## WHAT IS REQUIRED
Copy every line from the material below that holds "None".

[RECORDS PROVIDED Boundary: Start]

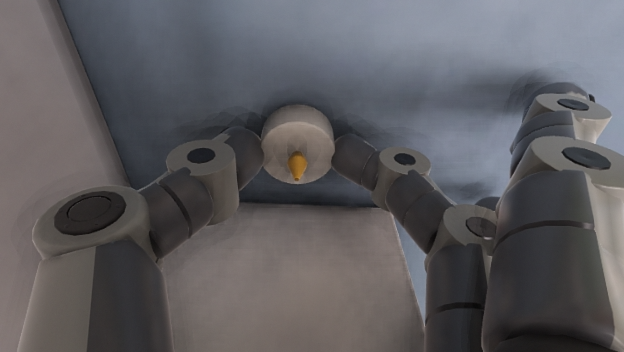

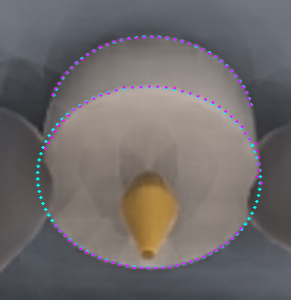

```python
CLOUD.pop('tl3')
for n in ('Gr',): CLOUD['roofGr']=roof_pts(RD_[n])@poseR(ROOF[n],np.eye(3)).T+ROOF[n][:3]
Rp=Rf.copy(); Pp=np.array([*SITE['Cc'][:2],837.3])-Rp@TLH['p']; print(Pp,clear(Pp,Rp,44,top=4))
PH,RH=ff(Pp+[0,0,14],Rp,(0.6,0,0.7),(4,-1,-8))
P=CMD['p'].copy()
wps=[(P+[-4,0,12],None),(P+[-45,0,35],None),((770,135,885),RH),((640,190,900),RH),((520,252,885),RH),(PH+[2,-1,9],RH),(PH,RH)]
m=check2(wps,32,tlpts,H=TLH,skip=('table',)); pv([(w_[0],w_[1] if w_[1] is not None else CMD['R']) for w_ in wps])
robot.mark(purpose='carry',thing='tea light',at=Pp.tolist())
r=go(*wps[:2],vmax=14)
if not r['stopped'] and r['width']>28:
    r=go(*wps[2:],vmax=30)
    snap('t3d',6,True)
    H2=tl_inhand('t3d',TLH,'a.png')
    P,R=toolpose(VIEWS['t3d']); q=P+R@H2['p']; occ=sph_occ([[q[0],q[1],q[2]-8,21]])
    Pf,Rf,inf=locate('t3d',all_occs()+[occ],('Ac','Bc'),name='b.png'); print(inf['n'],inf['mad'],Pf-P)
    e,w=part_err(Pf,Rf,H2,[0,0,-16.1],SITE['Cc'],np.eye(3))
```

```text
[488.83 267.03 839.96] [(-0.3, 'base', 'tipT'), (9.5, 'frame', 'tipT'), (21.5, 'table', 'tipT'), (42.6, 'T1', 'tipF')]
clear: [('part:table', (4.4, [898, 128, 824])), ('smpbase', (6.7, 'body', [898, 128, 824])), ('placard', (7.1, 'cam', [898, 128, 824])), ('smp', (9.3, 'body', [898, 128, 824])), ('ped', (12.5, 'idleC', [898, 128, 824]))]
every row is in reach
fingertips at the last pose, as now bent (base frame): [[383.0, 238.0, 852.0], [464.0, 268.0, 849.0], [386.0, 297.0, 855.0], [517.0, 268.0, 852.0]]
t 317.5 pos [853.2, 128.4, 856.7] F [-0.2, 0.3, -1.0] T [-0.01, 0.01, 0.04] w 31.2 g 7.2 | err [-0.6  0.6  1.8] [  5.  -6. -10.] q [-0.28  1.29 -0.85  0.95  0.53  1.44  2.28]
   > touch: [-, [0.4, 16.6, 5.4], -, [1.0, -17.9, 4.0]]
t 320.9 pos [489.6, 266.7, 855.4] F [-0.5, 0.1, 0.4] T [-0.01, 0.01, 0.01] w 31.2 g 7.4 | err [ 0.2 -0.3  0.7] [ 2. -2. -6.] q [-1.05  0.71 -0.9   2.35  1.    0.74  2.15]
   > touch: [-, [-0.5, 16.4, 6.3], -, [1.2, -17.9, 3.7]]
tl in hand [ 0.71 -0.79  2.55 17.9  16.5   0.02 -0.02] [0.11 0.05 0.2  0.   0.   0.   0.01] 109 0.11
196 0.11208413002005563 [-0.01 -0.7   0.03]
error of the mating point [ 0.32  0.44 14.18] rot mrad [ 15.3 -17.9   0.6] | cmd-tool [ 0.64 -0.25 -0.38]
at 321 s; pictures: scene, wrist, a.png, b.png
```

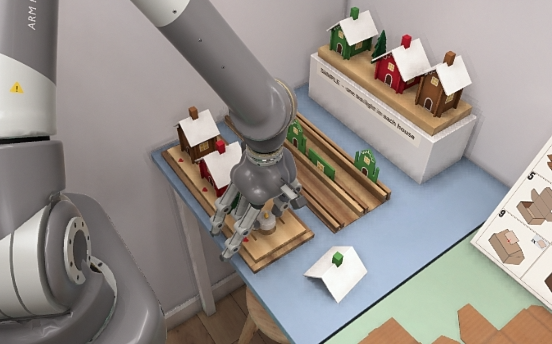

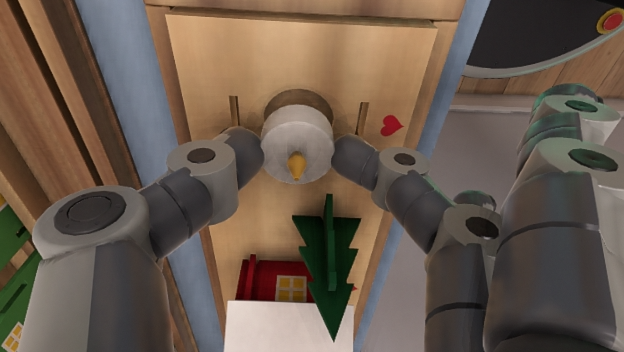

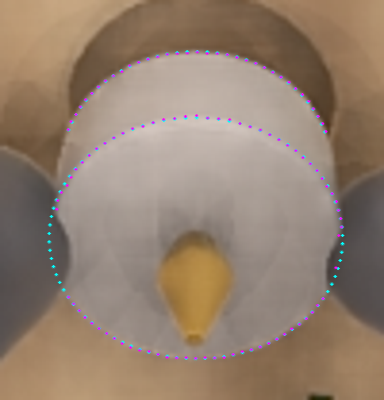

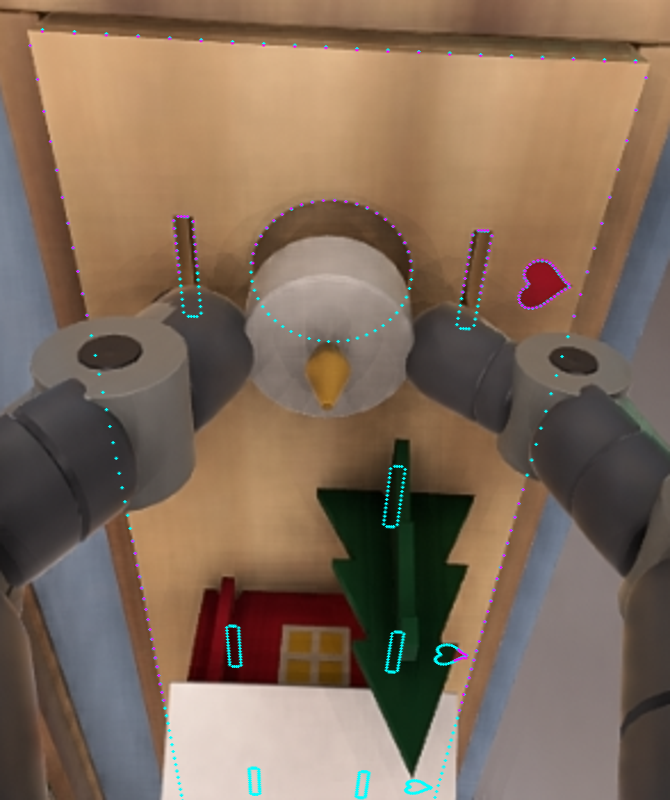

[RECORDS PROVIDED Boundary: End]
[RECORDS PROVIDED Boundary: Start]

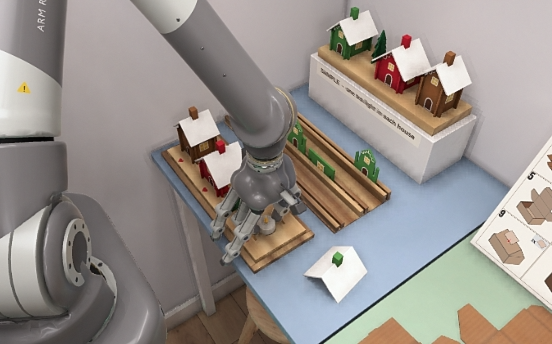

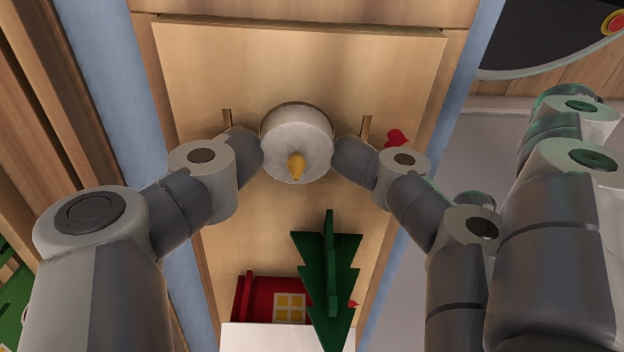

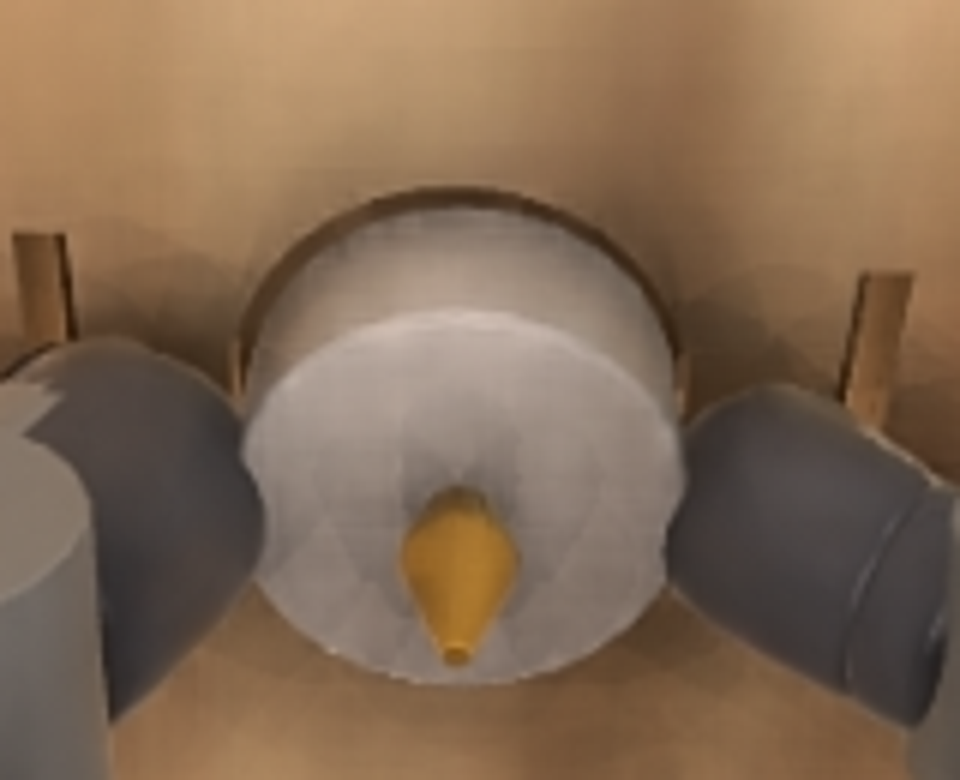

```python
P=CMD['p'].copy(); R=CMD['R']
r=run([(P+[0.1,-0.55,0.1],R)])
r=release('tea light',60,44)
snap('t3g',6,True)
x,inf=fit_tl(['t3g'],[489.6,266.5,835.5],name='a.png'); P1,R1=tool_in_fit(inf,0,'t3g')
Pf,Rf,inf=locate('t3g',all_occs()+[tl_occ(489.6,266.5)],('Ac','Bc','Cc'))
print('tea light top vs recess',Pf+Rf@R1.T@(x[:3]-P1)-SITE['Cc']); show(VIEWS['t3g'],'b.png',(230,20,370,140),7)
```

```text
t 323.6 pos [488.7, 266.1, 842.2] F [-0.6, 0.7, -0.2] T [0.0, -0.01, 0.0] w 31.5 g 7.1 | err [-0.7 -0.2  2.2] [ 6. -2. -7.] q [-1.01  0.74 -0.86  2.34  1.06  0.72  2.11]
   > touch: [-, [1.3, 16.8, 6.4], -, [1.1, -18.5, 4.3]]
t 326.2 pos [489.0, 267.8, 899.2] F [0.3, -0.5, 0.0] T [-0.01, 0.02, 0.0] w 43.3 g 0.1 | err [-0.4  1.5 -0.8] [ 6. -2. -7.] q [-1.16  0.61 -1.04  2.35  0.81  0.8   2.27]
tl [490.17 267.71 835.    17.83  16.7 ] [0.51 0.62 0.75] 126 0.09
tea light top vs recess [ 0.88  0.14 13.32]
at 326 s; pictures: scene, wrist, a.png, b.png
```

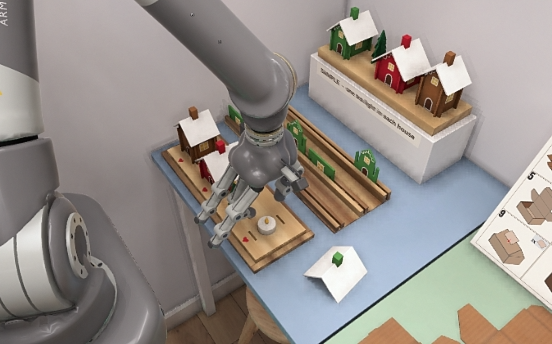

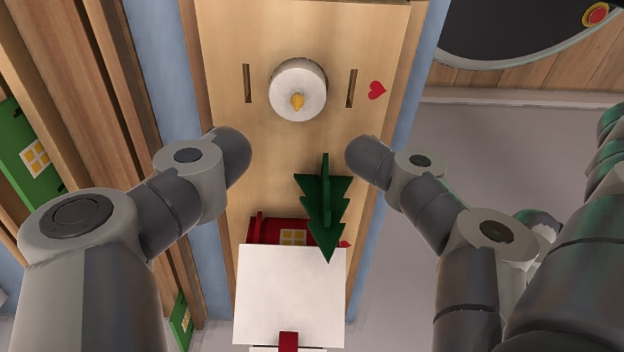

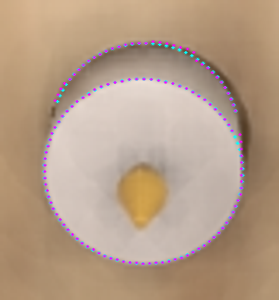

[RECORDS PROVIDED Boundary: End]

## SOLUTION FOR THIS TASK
wps=[(P+[-4,0,12],None),(P+[-45,0,35],None),((770,135,885),RH),((640,190,900),RH),((520,252,885),RH),(PH+[2,-1,9],RH),(PH,RH)]
m=check2(wps,32,tlpts,H=TLH,skip=('table',)); pv([(w_[0],w_[1] if w_[1] is not None else CMD['R']) for w_ in wps])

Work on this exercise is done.